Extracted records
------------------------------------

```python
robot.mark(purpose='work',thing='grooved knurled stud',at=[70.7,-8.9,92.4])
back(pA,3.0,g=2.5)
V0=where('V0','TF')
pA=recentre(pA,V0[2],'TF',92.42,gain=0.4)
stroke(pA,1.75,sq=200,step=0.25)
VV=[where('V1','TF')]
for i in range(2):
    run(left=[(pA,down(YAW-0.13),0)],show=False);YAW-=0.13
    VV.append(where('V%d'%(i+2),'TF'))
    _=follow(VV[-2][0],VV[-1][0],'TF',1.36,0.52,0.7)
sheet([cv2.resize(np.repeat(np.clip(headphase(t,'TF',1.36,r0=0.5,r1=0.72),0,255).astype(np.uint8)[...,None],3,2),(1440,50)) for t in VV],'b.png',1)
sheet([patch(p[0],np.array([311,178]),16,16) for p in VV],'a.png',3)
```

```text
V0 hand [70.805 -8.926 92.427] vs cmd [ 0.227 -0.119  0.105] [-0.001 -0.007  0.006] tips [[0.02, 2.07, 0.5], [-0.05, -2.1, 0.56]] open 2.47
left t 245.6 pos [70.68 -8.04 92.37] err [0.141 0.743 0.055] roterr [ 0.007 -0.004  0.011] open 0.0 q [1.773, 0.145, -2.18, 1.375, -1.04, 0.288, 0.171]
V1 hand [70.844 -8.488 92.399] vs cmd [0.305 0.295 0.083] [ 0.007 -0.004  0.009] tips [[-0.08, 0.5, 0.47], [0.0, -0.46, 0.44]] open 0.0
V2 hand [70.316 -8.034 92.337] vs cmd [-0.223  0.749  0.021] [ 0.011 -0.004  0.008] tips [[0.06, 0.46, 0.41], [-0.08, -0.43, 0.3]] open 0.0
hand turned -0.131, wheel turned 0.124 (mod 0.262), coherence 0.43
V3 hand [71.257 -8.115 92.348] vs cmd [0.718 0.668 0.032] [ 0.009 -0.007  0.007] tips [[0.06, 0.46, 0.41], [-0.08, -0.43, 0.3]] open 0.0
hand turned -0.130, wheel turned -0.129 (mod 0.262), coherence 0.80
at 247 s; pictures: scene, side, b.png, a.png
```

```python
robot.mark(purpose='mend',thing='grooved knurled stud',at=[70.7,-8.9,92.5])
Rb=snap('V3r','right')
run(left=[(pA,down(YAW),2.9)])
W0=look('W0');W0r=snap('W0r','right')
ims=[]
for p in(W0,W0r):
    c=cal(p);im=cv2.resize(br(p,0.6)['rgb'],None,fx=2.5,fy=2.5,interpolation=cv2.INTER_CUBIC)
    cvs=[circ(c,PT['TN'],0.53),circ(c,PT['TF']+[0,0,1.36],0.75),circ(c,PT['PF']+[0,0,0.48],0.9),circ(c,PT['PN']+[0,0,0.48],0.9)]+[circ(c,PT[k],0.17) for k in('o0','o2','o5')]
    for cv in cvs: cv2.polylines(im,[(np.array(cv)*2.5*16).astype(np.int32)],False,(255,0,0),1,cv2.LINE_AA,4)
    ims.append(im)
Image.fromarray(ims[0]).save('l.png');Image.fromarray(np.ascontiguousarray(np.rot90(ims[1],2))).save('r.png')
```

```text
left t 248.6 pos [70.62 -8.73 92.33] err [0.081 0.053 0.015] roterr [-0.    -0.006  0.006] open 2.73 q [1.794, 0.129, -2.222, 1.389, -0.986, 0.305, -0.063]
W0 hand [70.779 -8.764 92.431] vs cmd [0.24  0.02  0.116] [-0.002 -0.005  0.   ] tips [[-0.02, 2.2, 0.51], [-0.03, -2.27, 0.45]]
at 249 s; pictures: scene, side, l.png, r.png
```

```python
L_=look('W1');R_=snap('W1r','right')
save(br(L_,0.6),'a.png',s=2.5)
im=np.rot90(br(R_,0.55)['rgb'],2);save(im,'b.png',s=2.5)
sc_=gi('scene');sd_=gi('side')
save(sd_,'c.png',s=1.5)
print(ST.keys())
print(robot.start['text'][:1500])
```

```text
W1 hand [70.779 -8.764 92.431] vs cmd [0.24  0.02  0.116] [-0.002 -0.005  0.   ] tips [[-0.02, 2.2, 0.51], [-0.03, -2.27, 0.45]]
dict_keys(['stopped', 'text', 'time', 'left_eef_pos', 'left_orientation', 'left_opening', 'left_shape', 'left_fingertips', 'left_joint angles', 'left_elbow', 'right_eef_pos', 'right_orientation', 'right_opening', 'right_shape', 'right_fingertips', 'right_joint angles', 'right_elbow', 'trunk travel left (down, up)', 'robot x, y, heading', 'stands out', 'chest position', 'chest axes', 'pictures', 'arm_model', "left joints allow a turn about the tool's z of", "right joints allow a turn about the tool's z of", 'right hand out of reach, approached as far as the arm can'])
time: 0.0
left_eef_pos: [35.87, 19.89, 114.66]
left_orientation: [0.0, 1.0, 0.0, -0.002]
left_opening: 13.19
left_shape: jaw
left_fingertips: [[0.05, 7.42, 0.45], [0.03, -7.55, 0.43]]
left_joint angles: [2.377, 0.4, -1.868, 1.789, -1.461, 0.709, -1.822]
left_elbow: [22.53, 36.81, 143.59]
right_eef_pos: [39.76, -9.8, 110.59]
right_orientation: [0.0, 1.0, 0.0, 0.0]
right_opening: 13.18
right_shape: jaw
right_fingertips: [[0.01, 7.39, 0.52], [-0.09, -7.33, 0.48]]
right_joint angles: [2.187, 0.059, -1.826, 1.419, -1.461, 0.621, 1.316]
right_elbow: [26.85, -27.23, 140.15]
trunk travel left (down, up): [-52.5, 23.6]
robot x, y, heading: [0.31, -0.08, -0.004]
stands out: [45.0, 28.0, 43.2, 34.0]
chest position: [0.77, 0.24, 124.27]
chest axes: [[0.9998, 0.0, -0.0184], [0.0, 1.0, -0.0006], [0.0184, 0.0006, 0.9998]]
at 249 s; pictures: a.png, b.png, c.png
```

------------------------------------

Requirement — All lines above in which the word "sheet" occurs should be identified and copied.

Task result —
sheet([cv2.resize(np.repeat(np.clip(headphase(t,'TF',1.36,r0=0.5,r1=0.72),0,255).astype(np.uint8)[...,None],3,2),(1440,50)) for t in VV],'b.png',1)
sheet([patch(p[0],np.array([311,178]),16,16) for p in VV],'a.png',3)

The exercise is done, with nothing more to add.